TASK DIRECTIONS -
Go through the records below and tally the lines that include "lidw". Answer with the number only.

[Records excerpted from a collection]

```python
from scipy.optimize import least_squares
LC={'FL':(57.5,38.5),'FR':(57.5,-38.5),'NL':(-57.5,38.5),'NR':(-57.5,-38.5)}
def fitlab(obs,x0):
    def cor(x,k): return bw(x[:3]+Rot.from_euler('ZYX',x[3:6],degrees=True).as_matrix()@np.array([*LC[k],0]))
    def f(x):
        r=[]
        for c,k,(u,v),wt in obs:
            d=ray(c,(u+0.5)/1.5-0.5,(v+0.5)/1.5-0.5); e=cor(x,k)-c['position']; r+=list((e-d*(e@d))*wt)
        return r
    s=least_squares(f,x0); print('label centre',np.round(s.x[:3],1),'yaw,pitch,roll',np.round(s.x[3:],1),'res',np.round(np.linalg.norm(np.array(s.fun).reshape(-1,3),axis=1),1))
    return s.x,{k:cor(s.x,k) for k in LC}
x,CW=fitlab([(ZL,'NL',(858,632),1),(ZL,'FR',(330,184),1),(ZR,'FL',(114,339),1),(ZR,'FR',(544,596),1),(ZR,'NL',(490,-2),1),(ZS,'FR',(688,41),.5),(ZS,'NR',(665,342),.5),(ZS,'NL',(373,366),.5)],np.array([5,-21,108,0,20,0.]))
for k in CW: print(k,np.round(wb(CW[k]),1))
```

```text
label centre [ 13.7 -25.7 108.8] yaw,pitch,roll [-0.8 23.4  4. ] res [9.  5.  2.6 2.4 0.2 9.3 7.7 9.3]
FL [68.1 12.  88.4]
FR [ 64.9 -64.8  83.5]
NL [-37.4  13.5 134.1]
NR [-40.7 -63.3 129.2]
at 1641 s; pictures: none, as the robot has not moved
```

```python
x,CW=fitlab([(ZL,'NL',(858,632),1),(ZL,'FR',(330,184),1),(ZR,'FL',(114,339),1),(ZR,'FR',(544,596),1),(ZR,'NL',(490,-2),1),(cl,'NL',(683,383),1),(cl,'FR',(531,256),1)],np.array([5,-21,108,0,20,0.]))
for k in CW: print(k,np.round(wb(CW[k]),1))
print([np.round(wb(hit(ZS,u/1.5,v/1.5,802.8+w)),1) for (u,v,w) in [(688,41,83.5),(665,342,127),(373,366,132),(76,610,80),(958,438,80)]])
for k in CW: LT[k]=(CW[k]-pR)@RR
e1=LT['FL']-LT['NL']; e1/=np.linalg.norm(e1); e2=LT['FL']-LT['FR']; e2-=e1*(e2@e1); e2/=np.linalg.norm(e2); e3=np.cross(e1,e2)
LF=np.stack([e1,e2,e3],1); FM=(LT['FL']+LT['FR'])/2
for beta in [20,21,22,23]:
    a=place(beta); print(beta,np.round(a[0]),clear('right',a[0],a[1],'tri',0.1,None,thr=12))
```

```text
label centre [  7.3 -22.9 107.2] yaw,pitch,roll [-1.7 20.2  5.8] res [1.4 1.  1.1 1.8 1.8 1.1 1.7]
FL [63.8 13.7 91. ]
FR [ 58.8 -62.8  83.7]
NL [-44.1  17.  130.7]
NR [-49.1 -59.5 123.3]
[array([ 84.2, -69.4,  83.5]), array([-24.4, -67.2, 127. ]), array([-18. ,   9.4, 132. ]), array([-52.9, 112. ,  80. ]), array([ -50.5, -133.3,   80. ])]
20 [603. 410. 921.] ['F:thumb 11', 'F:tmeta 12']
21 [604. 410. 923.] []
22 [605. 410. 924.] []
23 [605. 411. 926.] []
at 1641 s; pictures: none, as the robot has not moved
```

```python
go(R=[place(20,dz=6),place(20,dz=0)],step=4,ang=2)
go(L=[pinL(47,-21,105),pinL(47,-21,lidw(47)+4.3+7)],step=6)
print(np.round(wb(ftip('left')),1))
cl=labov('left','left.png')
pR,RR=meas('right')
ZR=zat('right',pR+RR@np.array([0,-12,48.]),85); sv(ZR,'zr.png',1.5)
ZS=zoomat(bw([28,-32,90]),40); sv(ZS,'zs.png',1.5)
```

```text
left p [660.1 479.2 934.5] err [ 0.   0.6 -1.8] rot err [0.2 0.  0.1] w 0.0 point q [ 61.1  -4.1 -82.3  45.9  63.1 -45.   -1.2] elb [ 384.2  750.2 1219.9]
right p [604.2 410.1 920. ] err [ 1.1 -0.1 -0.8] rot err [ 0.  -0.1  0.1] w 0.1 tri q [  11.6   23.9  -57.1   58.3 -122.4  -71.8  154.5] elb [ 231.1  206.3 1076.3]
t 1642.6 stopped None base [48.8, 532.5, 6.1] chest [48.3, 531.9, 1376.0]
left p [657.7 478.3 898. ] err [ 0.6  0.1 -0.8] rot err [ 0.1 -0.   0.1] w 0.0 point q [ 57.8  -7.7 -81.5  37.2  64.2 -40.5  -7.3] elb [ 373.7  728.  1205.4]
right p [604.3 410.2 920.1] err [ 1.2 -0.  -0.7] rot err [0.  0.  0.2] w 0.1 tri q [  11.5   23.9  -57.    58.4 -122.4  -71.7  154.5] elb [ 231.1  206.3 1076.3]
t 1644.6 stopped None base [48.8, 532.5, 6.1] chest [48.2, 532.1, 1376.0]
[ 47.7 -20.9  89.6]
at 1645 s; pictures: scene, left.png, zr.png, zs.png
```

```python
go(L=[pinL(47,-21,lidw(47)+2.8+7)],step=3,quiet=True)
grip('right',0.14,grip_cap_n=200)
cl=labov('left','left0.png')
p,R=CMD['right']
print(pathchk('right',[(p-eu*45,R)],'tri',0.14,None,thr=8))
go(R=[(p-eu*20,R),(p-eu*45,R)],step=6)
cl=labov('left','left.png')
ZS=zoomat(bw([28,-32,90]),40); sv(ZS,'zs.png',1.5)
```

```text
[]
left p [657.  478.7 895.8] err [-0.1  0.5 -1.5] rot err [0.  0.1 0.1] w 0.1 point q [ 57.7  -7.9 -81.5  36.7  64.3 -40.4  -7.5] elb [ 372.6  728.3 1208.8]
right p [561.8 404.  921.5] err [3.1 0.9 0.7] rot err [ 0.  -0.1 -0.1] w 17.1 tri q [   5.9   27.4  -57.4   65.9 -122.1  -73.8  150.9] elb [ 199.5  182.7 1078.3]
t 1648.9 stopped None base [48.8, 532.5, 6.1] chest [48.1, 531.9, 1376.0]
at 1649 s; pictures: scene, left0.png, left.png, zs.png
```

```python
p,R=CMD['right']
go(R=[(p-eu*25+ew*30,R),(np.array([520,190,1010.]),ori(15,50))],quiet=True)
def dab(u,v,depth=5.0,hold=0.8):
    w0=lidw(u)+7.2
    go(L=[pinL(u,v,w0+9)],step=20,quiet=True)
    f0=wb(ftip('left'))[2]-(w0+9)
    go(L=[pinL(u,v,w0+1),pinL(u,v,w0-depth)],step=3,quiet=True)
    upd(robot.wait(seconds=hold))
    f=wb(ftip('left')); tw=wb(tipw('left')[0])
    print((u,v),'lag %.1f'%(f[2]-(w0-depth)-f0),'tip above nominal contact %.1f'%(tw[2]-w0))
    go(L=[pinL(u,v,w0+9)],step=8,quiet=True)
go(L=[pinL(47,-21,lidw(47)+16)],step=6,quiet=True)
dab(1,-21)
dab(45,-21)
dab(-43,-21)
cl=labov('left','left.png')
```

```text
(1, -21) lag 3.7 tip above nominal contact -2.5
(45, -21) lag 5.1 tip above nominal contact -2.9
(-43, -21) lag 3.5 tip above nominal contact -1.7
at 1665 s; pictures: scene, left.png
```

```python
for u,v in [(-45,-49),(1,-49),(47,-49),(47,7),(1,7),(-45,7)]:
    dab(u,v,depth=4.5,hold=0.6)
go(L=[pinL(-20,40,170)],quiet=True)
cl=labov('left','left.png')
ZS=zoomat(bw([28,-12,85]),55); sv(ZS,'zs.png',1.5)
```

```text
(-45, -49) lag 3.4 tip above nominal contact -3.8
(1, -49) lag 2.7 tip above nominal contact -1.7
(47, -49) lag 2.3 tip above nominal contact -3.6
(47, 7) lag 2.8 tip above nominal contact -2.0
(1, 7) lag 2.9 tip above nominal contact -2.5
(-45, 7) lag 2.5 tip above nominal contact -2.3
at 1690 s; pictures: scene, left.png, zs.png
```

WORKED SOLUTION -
4